Tentu saja pasangan Budi-Lany gembira menyambut vonis tersebut. Demikian pula pasangan Charles-Suryawati. Dua pasangan ini segera mengulang acara perkawinan mereka di Kelenteng Boen Bio, Surabaya. Mereka juga akhirnya memperoleh nomor register pencatatan nikah di Kantor Catatan Sipil Surabaya.
Namun, tak diduga, cuma pasangan Budi-Lany yang mendapatkan akta nikah, sementara pasangan Charles-Suryawati harus gigit jari lagi.

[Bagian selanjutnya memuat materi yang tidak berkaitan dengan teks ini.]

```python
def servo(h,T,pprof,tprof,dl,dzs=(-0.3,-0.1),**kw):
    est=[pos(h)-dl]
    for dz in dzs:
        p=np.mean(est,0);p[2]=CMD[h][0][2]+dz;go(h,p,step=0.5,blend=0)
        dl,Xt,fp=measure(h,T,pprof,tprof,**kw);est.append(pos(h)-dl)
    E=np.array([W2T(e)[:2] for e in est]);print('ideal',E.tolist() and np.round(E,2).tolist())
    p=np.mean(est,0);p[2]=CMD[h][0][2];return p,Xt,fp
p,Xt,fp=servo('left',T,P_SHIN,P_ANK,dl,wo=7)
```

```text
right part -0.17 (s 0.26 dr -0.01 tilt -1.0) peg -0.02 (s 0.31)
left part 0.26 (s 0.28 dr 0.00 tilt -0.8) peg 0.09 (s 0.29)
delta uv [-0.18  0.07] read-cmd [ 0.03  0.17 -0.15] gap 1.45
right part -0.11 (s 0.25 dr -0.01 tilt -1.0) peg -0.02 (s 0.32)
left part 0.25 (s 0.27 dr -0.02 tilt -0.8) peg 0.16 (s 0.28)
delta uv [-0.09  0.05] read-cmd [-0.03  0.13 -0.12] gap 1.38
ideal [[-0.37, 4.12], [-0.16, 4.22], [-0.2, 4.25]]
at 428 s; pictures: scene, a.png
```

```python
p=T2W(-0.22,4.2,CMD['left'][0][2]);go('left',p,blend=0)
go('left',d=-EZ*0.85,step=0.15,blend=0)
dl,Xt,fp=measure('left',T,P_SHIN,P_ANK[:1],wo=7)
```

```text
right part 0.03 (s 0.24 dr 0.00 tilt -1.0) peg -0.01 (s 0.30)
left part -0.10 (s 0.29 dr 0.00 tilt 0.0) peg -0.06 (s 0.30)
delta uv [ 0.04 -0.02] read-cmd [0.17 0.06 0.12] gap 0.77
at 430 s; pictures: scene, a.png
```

Alasan pihak catatan sipil, yurisprudensi MA tersebut hanya berlaku untuk kasus pasangan Budi-Lany.
Jelas, Charles kesal. Buat apa nikah ulang kalau nasib tak berubah? Ia dan istrinya lantas memprotes, tapi tak ditanggapi oleh pihak catatan sipil. Mereka jadi tambah cemas. Bagaimanapun, dua anak mereka juga butuh kepastian hukum. Berkali-kali mereka mendatangi kantor catatan sipil, toh tak membuahkan hasil.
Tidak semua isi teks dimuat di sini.